Blog Post: Judge’s Shocking Misconceptions About Rape Underscore Continuing Need for Legal Momentum’s National Judicial Education Program

December 21, 2012 -

Profound ignorance about rape is once again in the news, thanks to a California judge who has just been publicly censured for appallingly misinformed comments he made during the sentencing phase of a rape case. 

Legal Momentum was outraged last week by a report from California about the deeply ignorant, trivializing remarks made by California Superior Court Judge Derek Johnson.  The case involved a man who threatened to mutilate the face and genitals of his ex-girlfriend with a heated screwdriver before forcing his penis into her mouth and raping her.

Judge Johnson faulted the victim because she "didn't put up a fight," stating that “If someone doesn't want to have sexual intercourse, the body shuts down.  The body will not permit that to happen unless a lot of damage is inflicted, and we heard nothing about that in this case.”  The judge’s demand that a rape victim fight back and demonstrate her resistance by sustaining major injuries is completely contrary to California law, which eliminated the resistance requirement in 1980.  In addition, major, visible, physical injuries like the ones expected by Judge Johnson are the exception, not the norm, in rape cases.  

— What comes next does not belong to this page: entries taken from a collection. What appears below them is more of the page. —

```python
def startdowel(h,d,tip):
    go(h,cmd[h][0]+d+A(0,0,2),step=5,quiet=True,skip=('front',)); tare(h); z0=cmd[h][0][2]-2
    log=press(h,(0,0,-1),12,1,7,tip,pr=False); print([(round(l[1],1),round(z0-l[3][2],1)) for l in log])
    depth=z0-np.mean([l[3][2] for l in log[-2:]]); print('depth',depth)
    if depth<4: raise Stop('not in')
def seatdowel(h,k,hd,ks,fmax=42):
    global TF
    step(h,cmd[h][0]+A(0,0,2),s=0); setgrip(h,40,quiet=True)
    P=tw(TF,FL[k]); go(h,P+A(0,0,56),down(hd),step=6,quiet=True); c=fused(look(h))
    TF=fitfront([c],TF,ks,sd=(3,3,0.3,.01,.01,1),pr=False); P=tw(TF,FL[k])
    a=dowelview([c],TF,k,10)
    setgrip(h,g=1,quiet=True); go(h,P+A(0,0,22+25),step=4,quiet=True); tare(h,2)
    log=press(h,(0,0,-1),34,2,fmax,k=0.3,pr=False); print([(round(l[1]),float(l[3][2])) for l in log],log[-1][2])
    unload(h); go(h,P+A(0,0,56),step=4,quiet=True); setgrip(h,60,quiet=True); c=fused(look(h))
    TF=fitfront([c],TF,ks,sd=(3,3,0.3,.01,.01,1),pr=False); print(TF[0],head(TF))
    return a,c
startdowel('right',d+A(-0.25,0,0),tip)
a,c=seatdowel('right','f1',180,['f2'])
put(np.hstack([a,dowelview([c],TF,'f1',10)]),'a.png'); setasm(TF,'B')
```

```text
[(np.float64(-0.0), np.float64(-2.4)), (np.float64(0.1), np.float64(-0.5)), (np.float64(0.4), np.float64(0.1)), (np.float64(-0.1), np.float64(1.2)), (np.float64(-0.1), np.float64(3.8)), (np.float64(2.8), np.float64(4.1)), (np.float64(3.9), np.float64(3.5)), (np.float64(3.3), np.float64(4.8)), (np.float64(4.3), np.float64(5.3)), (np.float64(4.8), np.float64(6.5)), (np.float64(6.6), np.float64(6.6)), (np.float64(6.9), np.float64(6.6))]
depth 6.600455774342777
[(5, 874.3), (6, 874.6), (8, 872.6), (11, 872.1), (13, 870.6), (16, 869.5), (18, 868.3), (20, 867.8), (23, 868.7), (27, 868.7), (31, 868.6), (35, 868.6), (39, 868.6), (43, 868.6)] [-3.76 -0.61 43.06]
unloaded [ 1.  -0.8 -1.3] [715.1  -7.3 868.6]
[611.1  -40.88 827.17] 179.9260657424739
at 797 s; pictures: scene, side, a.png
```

The 2008 case just recently came to the attention of the California Commission on Judicial Performance and is making news now because the Commission last week voted unanimously to publicly admonish Judge Johnson, stating that his comments were inappropriate, biased, insensitive, and a breach of judicial ethics.

Such erroneous and reckless remarks from a judge seriously erode public confidence in the entire U.S. judiciary system.  Adding to the enormity of these concerns is the fact that Judge Johnson served in the Orange County district attorney's sex crimes unit prior to his appointment to the bench in 2000. 

This is just the kind of ignorance and victim blaming that Legal Momentum's National Judicial Education Program (NJEP) strives to prevent.  Since 1980, NJEP has presented judicial education programs on adult victim sexual assault cases for judges and other justice system professionals, providing the accurate, factual information judges need to conduct fair trials.  The presentations discuss the various, often counterintuitive, ways in which victims may behave during and after an assault and during their court cases.  For example, rape victims typically delay reporting an assault, and often display little emotion, or a flat affect, while testifying.  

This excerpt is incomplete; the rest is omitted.